Personal information
- Born: 1 December 1963 (age 62) Halle (Saale), East Germany
- Spouse: Kerstin Mohring

Medal record
Men's Luge
Representing East Germany
Representing Germany
Olympic Games
| Gold medal – first place | 1988 Calgary | Men's doubles |
| Bronze medal – third place | 1984 Sarajevo | Men's doubles |
World Championships
| Gold medal – first place | 1983 Lake Placid | Men's doubles |
| Gold medal – first place | 1985 Oberhof | Men's doubles |
| Gold medal – first place | 1987 Igls | Men's doubles |
| Gold medal – first place | 1990 Calgary | Mixed team |
| Bronze medal – third place | 1989 Winterberg | Men's doubles |
| Bronze medal – third place | 1990 Calgary | Men's doubles |
World Cup Championships
| Gold medal – first place | 1983–84 | Men's doubles |
| Bronze medal – third place | 1988–89 | Men's doubles |
European Championships
| Gold medal – first place | 1990 Igls | Men's doubles |
| Gold medal – first place | 1990 Igls | Mixed team |
| Silver medal – second place | 1986 Hammarstrand | Men's doubles |

= Jochen Pietzsch =

East German luger (born 1963)

Jochen Pietzsch (born 1 December 1963 in Halle, Saxony-Anhalt) is a former East German luger who competed during the mid-1980s. Together with Jörg Hoffmann, he won two medals in the men's doubles event with a gold in 1988 and a bronze in 1984.

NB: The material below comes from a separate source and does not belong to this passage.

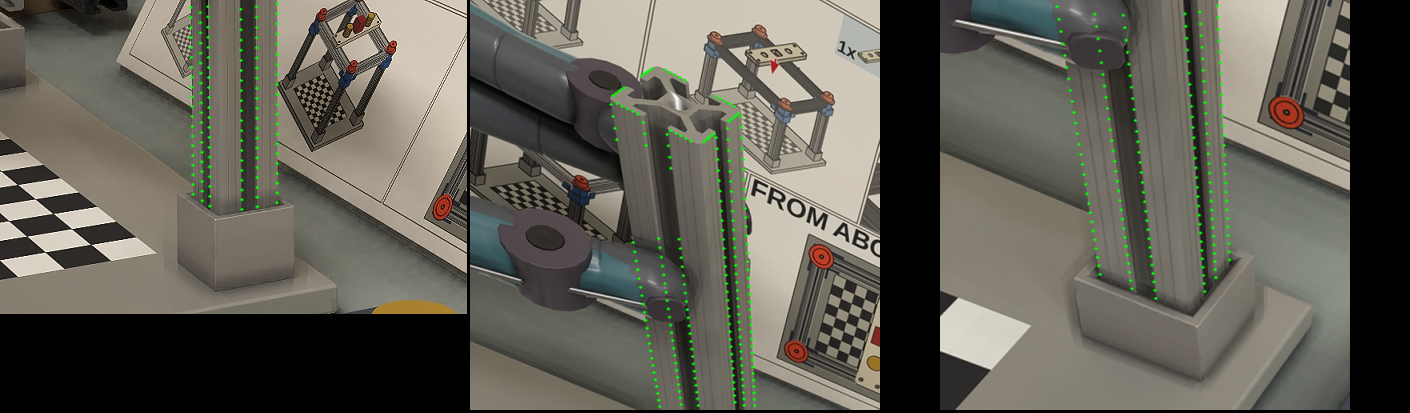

Pietzsch also found great success at the FIL World Luge Championships with a total of six medals, including four gold (Men's doubles: 1983, 1985, 1987; Mixed team: 1990) and two bronzes (Men's doubles: 1989, 1990). He also won three medals at the FIL European Luge Championships with two golds (Men's doubles and mixed team: both 1990) and one silver (Men's doubles: 1986).

Pietzsch won the overall Luge World Cup title in men's doubles in 1983–84. He married cross-country skier Kerstin Mohring.